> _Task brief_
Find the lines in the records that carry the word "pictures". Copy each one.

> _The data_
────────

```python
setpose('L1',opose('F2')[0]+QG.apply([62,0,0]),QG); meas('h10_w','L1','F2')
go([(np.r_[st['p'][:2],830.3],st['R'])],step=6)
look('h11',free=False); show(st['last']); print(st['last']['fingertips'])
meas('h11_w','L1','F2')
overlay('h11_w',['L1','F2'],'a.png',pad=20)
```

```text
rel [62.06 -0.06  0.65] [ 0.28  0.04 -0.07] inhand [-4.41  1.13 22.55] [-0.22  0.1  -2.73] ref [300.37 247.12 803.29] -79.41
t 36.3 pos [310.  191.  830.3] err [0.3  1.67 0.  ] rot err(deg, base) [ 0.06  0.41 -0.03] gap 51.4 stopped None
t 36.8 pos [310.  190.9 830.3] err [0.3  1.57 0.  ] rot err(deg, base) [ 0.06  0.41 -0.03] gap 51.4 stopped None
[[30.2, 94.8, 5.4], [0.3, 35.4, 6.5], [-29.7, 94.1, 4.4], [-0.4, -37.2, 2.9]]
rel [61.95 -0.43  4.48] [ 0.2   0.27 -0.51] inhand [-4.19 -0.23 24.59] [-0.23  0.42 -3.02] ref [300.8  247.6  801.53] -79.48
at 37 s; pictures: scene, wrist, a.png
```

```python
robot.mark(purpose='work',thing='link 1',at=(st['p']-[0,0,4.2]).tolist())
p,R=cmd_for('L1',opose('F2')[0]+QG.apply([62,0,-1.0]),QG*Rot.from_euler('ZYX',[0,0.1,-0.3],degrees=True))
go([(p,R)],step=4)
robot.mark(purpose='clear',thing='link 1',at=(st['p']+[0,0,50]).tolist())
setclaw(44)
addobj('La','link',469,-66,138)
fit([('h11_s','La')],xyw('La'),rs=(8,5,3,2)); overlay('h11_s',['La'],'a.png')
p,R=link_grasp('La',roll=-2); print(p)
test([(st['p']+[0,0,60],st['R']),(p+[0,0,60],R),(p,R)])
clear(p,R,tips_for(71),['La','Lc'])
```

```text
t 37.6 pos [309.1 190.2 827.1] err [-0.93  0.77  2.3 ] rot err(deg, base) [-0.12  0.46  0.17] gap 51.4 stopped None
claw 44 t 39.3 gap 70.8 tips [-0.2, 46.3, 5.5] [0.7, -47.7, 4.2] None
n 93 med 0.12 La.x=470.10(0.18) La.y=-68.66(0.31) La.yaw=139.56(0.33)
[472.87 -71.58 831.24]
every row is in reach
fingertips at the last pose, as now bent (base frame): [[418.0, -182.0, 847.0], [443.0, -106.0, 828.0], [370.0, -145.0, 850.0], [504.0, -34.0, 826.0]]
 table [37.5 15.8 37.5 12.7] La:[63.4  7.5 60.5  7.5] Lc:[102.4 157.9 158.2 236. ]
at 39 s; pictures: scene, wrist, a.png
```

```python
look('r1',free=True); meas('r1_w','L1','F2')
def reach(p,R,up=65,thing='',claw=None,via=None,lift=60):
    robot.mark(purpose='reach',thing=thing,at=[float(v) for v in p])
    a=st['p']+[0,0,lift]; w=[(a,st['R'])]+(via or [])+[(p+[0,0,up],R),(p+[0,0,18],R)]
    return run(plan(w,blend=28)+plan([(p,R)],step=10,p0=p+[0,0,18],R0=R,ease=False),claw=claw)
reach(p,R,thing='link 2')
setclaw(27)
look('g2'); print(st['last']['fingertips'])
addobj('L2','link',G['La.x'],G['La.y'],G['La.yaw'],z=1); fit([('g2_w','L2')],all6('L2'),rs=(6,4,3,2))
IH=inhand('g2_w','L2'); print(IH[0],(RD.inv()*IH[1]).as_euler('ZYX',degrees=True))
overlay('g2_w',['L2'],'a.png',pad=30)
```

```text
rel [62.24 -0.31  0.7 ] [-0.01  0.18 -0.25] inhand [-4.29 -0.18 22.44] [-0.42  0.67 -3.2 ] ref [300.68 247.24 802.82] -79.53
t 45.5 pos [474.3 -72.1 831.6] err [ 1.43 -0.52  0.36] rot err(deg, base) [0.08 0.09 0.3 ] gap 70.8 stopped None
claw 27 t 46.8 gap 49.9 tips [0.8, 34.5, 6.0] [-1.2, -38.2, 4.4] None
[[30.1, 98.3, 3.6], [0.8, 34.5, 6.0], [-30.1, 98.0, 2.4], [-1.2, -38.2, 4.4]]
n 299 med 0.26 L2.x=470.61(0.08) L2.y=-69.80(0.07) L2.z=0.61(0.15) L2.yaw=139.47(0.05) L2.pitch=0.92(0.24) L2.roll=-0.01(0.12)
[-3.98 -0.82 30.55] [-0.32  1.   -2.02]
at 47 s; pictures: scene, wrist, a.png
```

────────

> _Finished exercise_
at 37 s; pictures: scene, wrist, a.png
at 39 s; pictures: scene, wrist, a.png
at 47 s; pictures: scene, wrist, a.png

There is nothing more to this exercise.